Teachers and community members speak out against LGBTQ education opt-outs


Daily file photo from Noah Frick-Alofs

D65 Board president Suni Kartha. Kartha said the communication of LGBTQ curriculum instruction to families created opt-out opportunities.

Cassidy Wang, Assistant City Editor

Teachers and community members spoke out about students opting out of LGBTQ+ Equity Week in Evanston/Skokie School District 65 at Monday’s policy board meeting.

Some students were given an opportunity to opt out of the classroom on the first day of the week-long curriculum, said Ren Heckathorne, a teacher at Park School who has spoken out at board meetings about facing continuous abuse and harassment over their gender identity.

Starting Oct. 7, schools in the district engaged students and educators in a “week-long curriculum that celebrates and affirms LGBTQ+ identities.” Developed by educators and members of the district’s Gender and Sexuality Educators Alliance, the curriculum also seeks to create a “deeper sense of allyship” within schools and create an inclusive environment for all.

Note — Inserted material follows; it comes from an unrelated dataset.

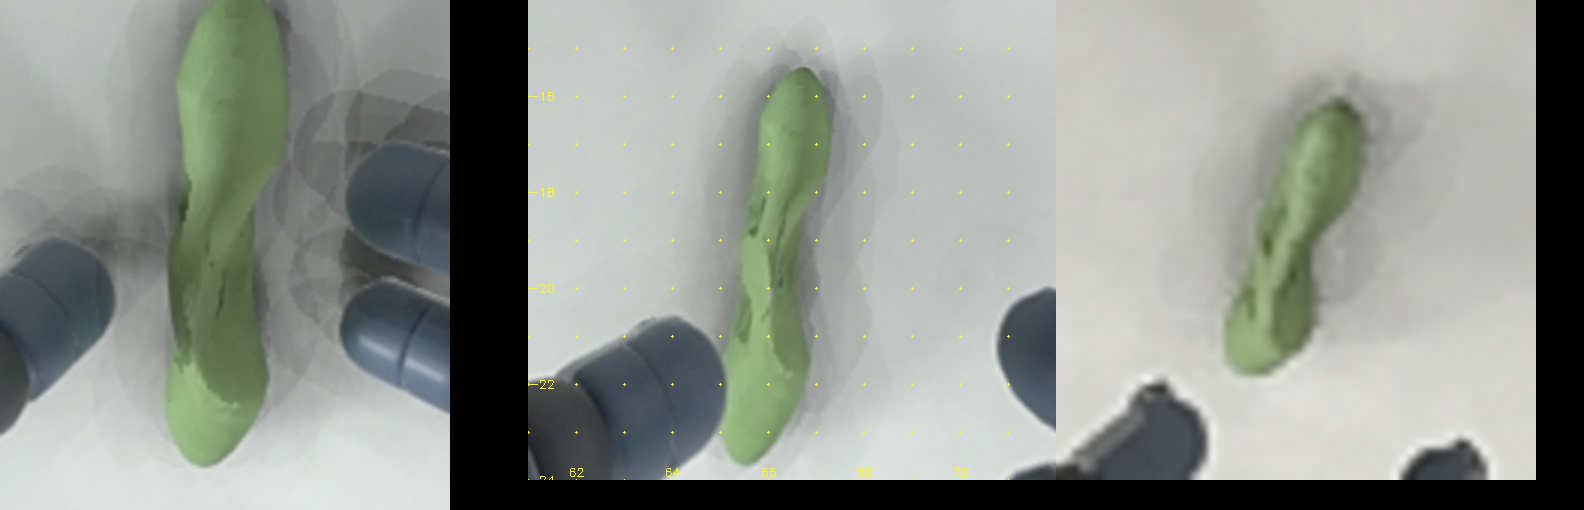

The development of the curriculum follows Governor J.B. Pritzker signing House Bill 246 in August 2019, which requires all schools to integrate LGBTQ history into their curricula by July 2020.

“We were promised there was no opting out of this week,” Heckathorne said. “We went believing that. To now be told and hear that you can opt out and parents can ask for that to happen, it’s horrifying in the sense of where does that stop? What else can you opt out of?”

Although there was no mandate that communicated an opt-out alternative, Stacy Beardsley, the assistant superintendent for curriculum and instruction, said families were able to know the time of the LGBTQ instruction. However, she said she was not involved with the “designating ahead of an opt out space.”

D65 Board president Suni Kartha said the very communication of the curriculum instruction times to families created opt-out opportunities.

“It doesn’t make sense if we’re saying there’s no opt out, but then telling people what time the curriculum will be in class so they could pull their children out, that sounds like opt-out to me,” Kartha said. “Or if they’re providing an alternative space, that sounds like an opt-out.”

Kartha said there should be communication to school leaders that there is no obligation to provide an alternative space for students who are opting out of the classroom instruction. While she recognizes some parents will pull their kids out for the entire week, she said the board should not provide specific times of any curriculum without a legal reason.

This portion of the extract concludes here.